HomeLife

Days Like These

Days.

We all have ’em – right?

Here’s the ups and downs of yesterday at this house.

(I think I’ll put a Pollyanna spin on my day.  Just for kicks, you know.  Remember Pollyanna?  That kid in an old movie who changes a whole town with her upbeat, optimistic attitude?  She takes horrible aspects of her life and spins them with sticky-sweet cheerfulness.)

I woke up super sleepy  (I blame this on late night Survivor watching)  and  I decided that sleeping an extra half hour was a better use of my time than a shower.   So my hair looked rowdy today.  It sort of surprised me every time I caught my reflection in the microwave.   (But I guess that means tomorrow I will look fresh and new just by showering.)

At lunch over at the Lodge Piper knocked over her drink.  Her tall glass of grape juice.  It covered a large area with speed and efficiency.  (Hey, at least she was not sitting in my lap so no grape juice splattered on my clothes.)

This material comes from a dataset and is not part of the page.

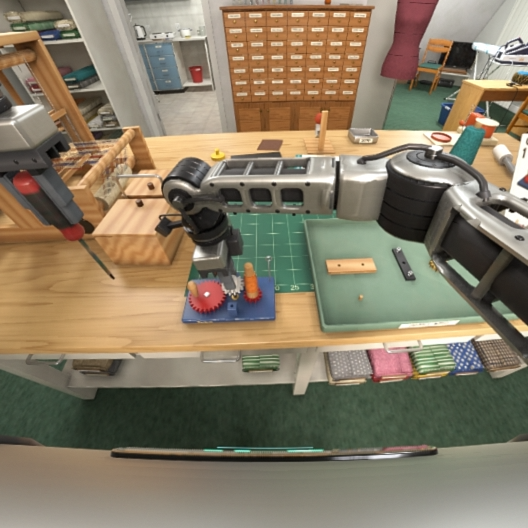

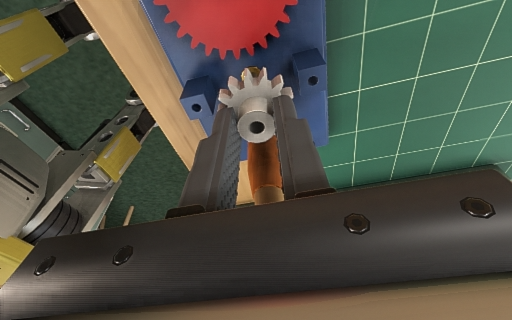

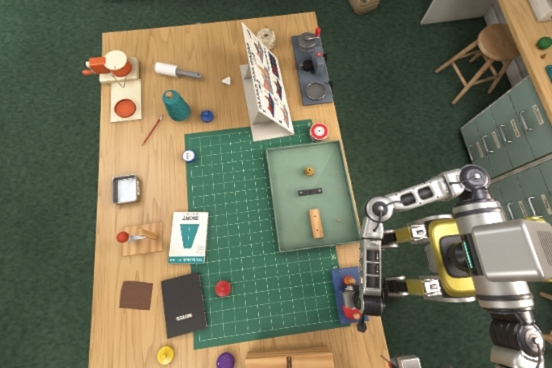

While at the Lodge Bergen announced with urgency, “I have to go to bathroom” while making a face and holding his bum in a way that stated clearly, and more accurately, “I think I might have already gone to the bathroom.”  He had. And since I do not carry five year old bathroom emergency supplies with me any longer, he was forced to ride the half mile home in a most uncomfortable manner.  (Sorry, son.)  And upon reaching home I escorted him to the bathroom and offered my assistance.  First, I thought I would take off his sandals.  As they came off I saw something drop by his leg and assuming it was a matchbox car I reached for it.  It was not a matchbox car.  (I know, what was I thinking?)  Upon removing his jeans and his sandals I discovered that the excrement (which featured whole corn kernels if you were curious) had traveled down his entire leg, behind his knee and under his heel.  Under his heel. Just imagine that scene.  That smell.  These were not good times.  Not good times. (Curse you, Pollyanna.  Well.  I suppose Berg needed a bath anyway and accomplishing one bath before dinner was like a little head start.)

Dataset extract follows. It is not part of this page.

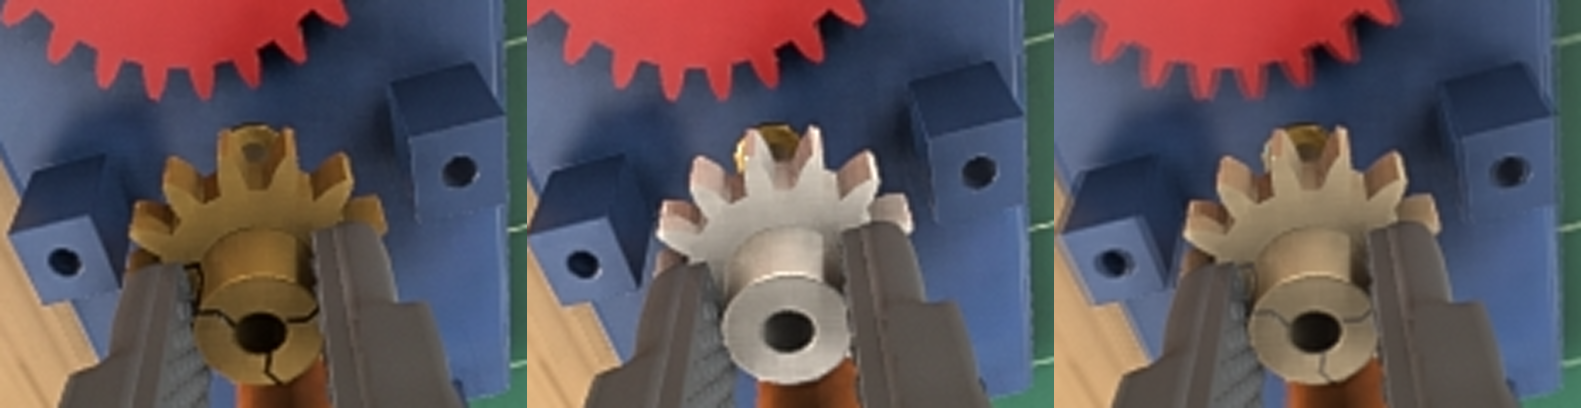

Oh, but I had not even dried Bergen off from his bath before I was accosted by my youngest daughter from her bunk where she was scheduled to be napping peacefully.  Upon entering Piper Finn’s room, she pointed to her sheet and said, “I got some poop on this.”  She then pointed to her wooden bunk itself.  “And this.”  Um – is pooping in places other than the proper receptacle contagious?    (Maybe it was time the sheets needed to be washed.  And after the poop was taken care of Finn slept happily for a long time.)

Later that evening, unloading the children at the Lodge for dinner, (It’s summer here, even if it’s spring where you live.  Hello Lodge meals, goodbye kitchen chores.) I grabbed my bag and heard a sloshing sound.  “Oh no!”  Otto’s applesauce spilled out of its container and was slipping in my bag.  Sympathetic sighs all around and Theresa’s quick action helped salvage most of the bag’s contents.   (Spilled applesauce smells better than spilled milk.)

Because we used Otto’s bib to clean up the applesauce spill, Little Wilde Man was forced to eat sans shirt protection.  And he was pretty messy with his pears and remaining applesauce.  So he was forced to break the shirts-must-be-worn-at-all-times rule in the dining hall.  (But his sweet chest is so adorable that he was quite the catch regardless.)

Thanks Pollyanna.  I guess my day could have been worse.   (And if this wasn’t my life, what in the world would I have to write about?)